On the Foundation's website it states that: "When instructing their investment managers, Bill and Melinda also consider other issues beyond corporate profits, including the values that drive the foundation's work. (...) That's why the endowment doesn't invest in tobacco stocks."
So that's the question: Have Bill and Melinda dumped Exxon because they find their corporate activity, their funding of climate denial and their hiding of their own science, to be egregious, to not be in line with the moral values of the Gates Foundation's work; or is it simply because Exxon has been consistently under performing the market for years?
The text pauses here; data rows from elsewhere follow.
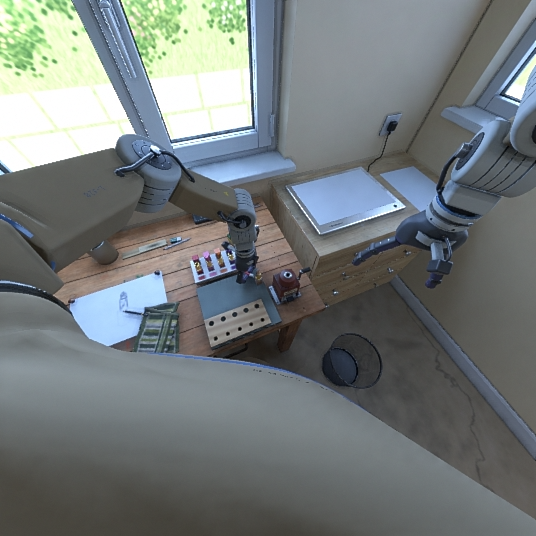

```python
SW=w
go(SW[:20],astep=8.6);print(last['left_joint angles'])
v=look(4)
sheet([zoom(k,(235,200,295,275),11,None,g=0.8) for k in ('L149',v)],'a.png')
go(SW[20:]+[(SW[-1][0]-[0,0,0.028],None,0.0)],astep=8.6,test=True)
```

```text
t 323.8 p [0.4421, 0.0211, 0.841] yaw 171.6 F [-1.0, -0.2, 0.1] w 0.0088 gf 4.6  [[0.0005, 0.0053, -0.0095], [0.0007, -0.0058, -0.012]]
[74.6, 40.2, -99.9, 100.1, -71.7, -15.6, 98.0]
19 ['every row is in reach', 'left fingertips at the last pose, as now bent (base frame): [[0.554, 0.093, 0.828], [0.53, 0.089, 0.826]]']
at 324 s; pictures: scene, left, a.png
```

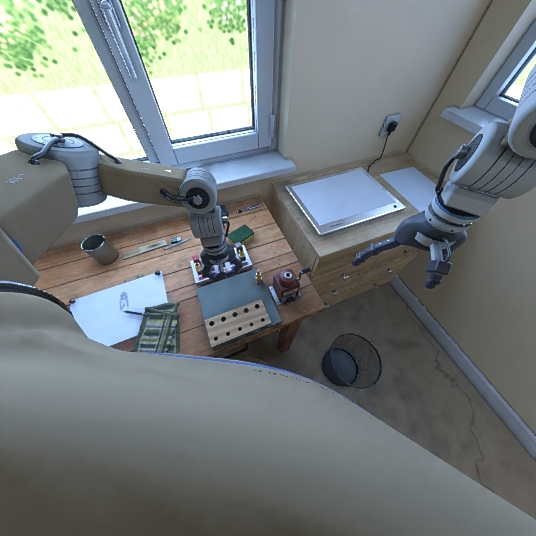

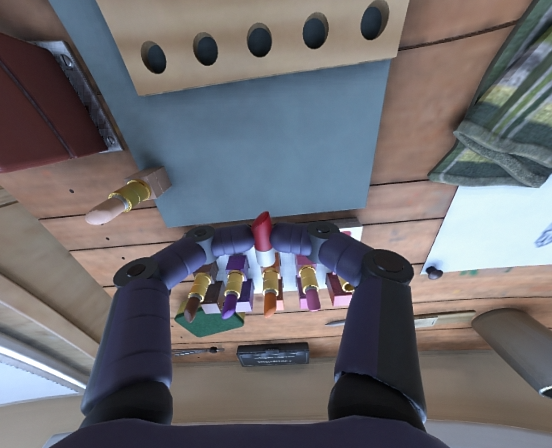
Is it, in other words, economics or ethics?
To many divestment activists these are important questions. The real power of divestment, they argue, is not in its financial impacts, rather it is in its ability to smear the reputations of fossil fuel companies, to stigmatize the industry. And that's something that only happens when divestment is coupled with a moral statement.
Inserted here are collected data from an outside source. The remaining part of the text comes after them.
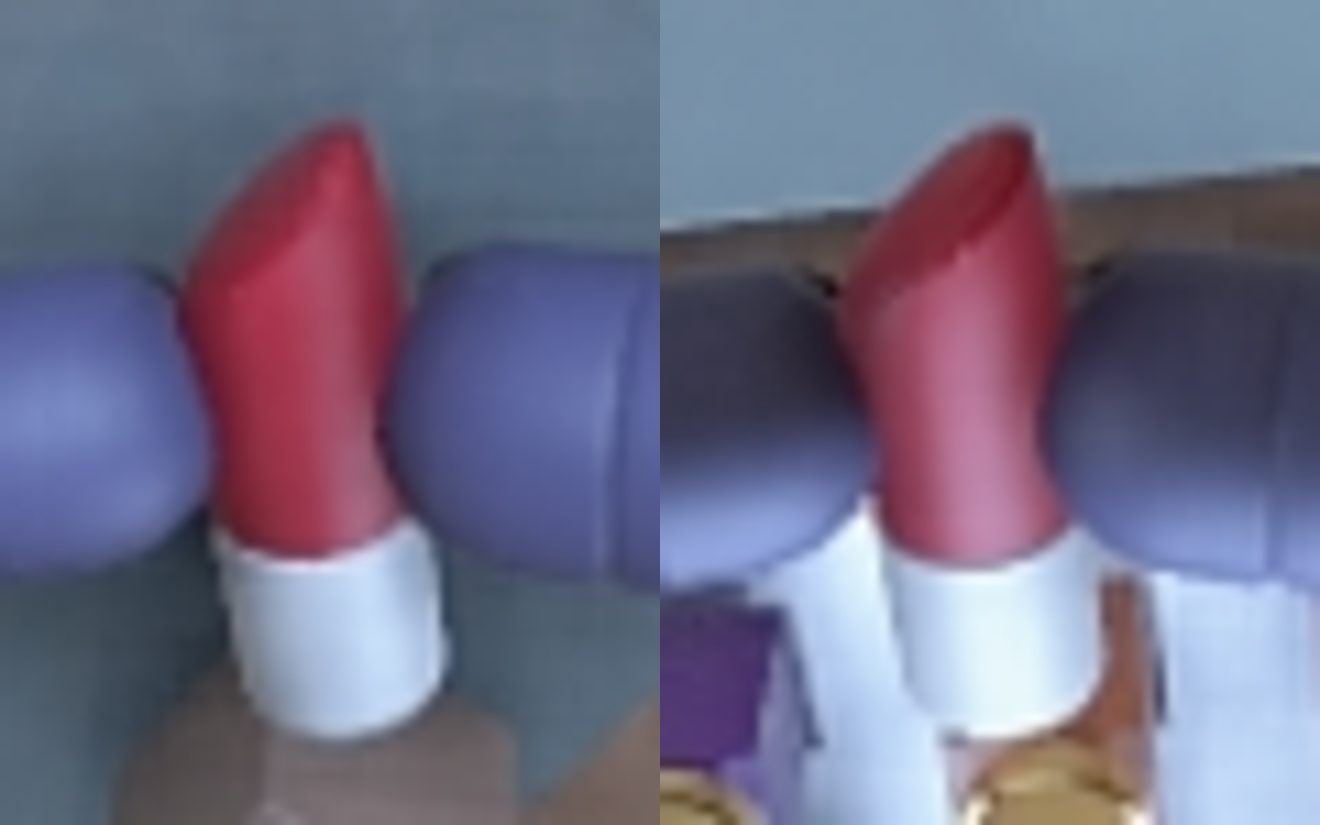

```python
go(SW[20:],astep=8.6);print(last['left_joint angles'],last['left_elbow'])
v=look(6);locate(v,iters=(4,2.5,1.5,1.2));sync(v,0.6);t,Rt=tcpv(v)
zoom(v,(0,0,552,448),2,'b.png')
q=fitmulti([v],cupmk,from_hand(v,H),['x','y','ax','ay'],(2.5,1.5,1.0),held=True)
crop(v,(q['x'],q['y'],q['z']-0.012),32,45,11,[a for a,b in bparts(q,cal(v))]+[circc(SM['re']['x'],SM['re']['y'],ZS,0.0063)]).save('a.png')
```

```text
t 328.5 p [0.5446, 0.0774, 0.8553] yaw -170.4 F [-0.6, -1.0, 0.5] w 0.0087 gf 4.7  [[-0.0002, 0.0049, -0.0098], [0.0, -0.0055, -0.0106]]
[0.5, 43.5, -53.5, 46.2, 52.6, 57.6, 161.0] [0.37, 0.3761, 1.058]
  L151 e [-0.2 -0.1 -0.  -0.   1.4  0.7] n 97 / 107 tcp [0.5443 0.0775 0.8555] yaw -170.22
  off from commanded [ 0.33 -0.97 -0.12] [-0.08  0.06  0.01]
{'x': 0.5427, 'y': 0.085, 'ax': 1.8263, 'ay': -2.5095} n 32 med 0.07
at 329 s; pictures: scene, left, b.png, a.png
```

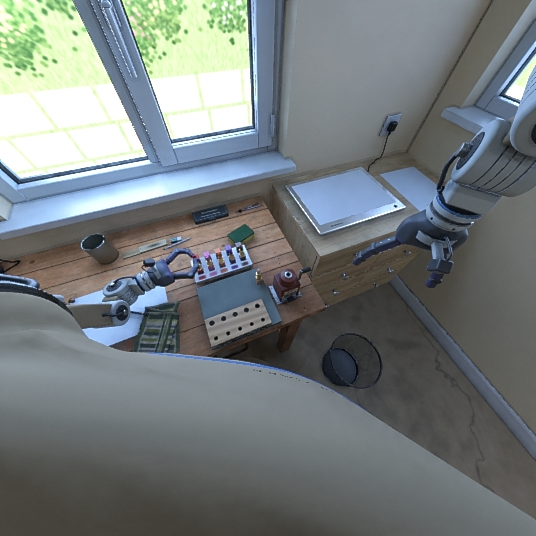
To others, however, the Gates' divestment is a sign that the divestment movement is getting through to even those who dismiss it as a strategy. "The Gates Foundation has a history of responding to public pressure, while simultaneously not admitting they are responding to public pressure," says Mike McGinn, former Seattle Mayor and a leader with Seattle-based group Gates Divest. And he may have a point. Just last year the Foundation quietly removed all of its stock in G4S, a British security firm that was a prominent target of the Boycott Divestment Sanctions movement for its role in equipping Israeli forces occupying the West Bank. The catch? The Gates Foundation never acknowledged its action as prompted by BDS or anyone else.
So while there are many divestment activists who think Gates is still missing the point, perhaps that's not the right way to look at this. Yes, by refusing the use their moral voice the Foundation is refusing to contribute to a stigmatization process that, according to Oxford's Stranded Assets report, can make it much harder for the fossil fuel industry to recruit good people, to influence policy and to raise capital; but, perhaps the right way to look at this is that is as a win, and a huge one at that. Because this is a win that shows that even those who have been stubbornly resistant to the logic of divestment are beginning to see the folly of remaining invested in a product of the past.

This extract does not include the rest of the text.